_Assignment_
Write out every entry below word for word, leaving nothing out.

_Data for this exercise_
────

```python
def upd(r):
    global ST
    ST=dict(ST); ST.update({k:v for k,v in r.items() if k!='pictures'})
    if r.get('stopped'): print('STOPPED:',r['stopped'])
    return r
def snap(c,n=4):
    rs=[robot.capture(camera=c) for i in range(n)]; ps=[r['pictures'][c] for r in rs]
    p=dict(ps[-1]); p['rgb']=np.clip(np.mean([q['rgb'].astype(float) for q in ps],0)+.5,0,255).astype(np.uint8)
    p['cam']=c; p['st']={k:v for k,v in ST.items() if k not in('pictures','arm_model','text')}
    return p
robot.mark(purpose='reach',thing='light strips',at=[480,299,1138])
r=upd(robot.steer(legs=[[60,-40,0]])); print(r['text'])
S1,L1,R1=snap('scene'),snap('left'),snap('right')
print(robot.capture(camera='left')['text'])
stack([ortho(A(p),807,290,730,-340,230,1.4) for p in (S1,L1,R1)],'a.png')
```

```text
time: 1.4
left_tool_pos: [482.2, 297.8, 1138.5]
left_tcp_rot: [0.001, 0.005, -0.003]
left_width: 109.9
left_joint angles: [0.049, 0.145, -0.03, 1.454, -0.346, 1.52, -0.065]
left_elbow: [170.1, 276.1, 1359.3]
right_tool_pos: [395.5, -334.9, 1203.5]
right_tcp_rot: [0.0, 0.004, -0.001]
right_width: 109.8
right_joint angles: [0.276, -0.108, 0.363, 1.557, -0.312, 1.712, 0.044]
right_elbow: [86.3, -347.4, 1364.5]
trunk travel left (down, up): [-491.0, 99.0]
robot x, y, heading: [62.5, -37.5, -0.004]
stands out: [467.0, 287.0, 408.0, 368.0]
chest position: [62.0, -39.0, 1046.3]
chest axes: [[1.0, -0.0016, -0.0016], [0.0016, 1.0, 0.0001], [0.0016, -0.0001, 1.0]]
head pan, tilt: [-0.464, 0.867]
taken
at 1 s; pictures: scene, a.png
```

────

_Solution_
```python
def upd(r):
    global ST
    ST=dict(ST); ST.update({k:v for k,v in r.items() if k!='pictures'})
    if r.get('stopped'): print('STOPPED:',r['stopped'])
    return r
def snap(c,n=4):
    rs=[robot.capture(camera=c) for i in range(n)]; ps=[r['pictures'][c] for r in rs]
    p=dict(ps[-1]); p['rgb']=np.clip(np.mean([q['rgb'].astype(float) for q in ps],0)+.5,0,255).astype(np.uint8)
    p['cam']=c; p['st']={k:v for k,v in ST.items() if k not in('pictures','arm_model','text')}
    return p
robot.mark(purpose='reach',thing='light strips',at=[480,299,1138])
r=upd(robot.steer(legs=[[60,-40,0]])); print(r['text'])
S1,L1,R1=snap('scene'),snap('left'),snap('right')
print(robot.capture(camera='left')['text'])
stack([ortho(A(p),807,290,730,-340,230,1.4) for p in (S1,L1,R1)],'a.png')
```

```text
time: 1.4
left_tool_pos: [482.2, 297.8, 1138.5]
left_tcp_rot: [0.001, 0.005, -0.003]
left_width: 109.9
left_joint angles: [0.049, 0.145, -0.03, 1.454, -0.346, 1.52, -0.065]
left_elbow: [170.1, 276.1, 1359.3]
right_tool_pos: [395.5, -334.9, 1203.5]
right_tcp_rot: [0.0, 0.004, -0.001]
right_width: 109.8
right_joint angles: [0.276, -0.108, 0.363, 1.557, -0.312, 1.712, 0.044]
right_elbow: [86.3, -347.4, 1364.5]
trunk travel left (down, up): [-491.0, 99.0]
robot x, y, heading: [62.5, -37.5, -0.004]
stands out: [467.0, 287.0, 408.0, 368.0]
chest position: [62.0, -39.0, 1046.3]
chest axes: [[1.0, -0.0016, -0.0016], [0.0016, 1.0, 0.0001], [0.0016, -0.0001, 1.0]]
head pan, tilt: [-0.464, 0.867]
taken
at 1 s; pictures: scene, a.png
```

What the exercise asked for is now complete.